A Field Guide to Getting Lost, de Rebecca Solnit, veio ter comigo esta semana, em língua inglesa. E ainda bem. Desconheço se existe tradução em língua portuguesa (na Porbase só encontrei dois títulos desta autora, e nenhum deles se parece). O ainda bem tem uma explicação. Um mau tradutor, por exemplo um bot, teria traduzido o título por "Um Guia de Campo para se Perder" (a sério, experimentei no Google Tradutor e foi o que deu), e teria perdido todo o sentido.
A Field Guide to Getting Lost é tudo menos um daqueles cadernos repetidos do jornal Expresso relativos a Boa Cama, Boa Mesa, Caminhadas e quejandos. Na realidade, parece-se (a mim pareceu-me) com o meu Virados para a Lua (esgotado, mas requisitável, por quem ainda não tiver tido ocasião de ler, na excelente rede de bibliotecas públicas deste Portugal adormecido - ver aqui).
Claro que, não tendo eu escrito em língua inglesa, não dispus do mesmo arsenal de imprensa de que, justamente, dispôs Rebecca Solnit: "Wonderful" disse The Times, "Brilliant", disse The Guardian, "Wondrous", disse o Los Angeles Times, e por aí fora - estou a citar da badana, com alguma inveja, claro, sem deixar de amar a minha difícil língua mãe.
O que mais impressiona nos livros que esvoaçam e vêm parar às nossas mãos como que por acaso é que, pelo menos aparentemente, trazem-nos mensagens. Eventualmente, dos anjos que falam connosco por meio dos livros.
Este trouxe-me a seguinte citação de uma frase de 1817 de John Keats, que desconhecia e me impressionou: "what quality went to form a Man of Achievement, especially in Literature... I mean Negative Capability, that is, when a man is capable of being in uncertainties, mysteries, doubts, without any irritable reaching after fact and reason".

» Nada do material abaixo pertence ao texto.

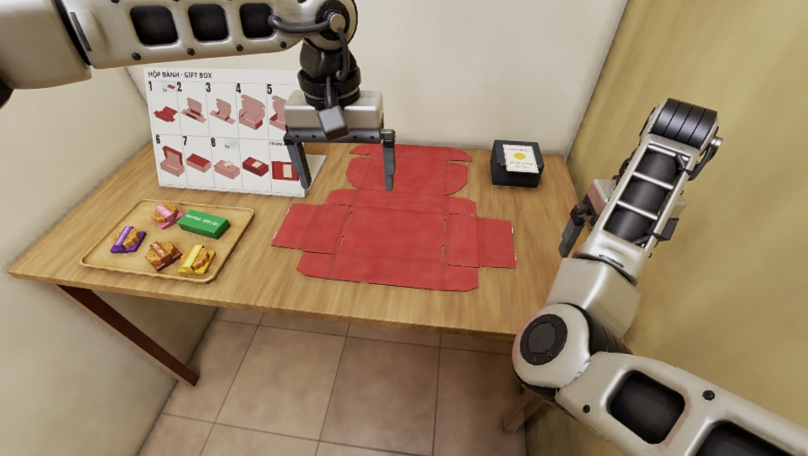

Na minha tradução: "qualidade que passou a enformar um Homem de Realização, principalmente na Literatura... Refiro-me à Capacidade Negativa, isto é, quando um homem é capaz de permanecer em incertezas, mistérios, dúvidas, sem qualquer irritante de ir atrás de facto e razão".
Confesso que tem sido este irritante que me tem impedido de publicar livros desde A Janela do Cardeal, desde 2010. Tanto Natal com Pombal, como Princesa Rei, são títulos já registados no IGAC, livros praticamente acabados. Lindos, acho eu. Mas irritantes, em termos literários - dizia Keats e aproveita Solnit na sua deambulação pelos campos da literatura. Irritantes porque, descobri agora, agarrados a facto e razão.

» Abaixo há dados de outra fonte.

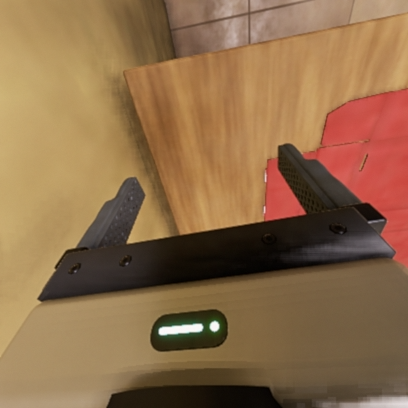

Pudera, são "romances históricos". Daquele género literário que exerceram notavelmente, por exemplo, os evangelistas Marcos, Lucas e João (admitindo que Mateus, ao contrário destes, presenciou os factos, acompanhando Jesus). Daquele género literário que implica uma reconstituição do facto histórico por quem não o viveu. O que tem de ser irritante, ou não.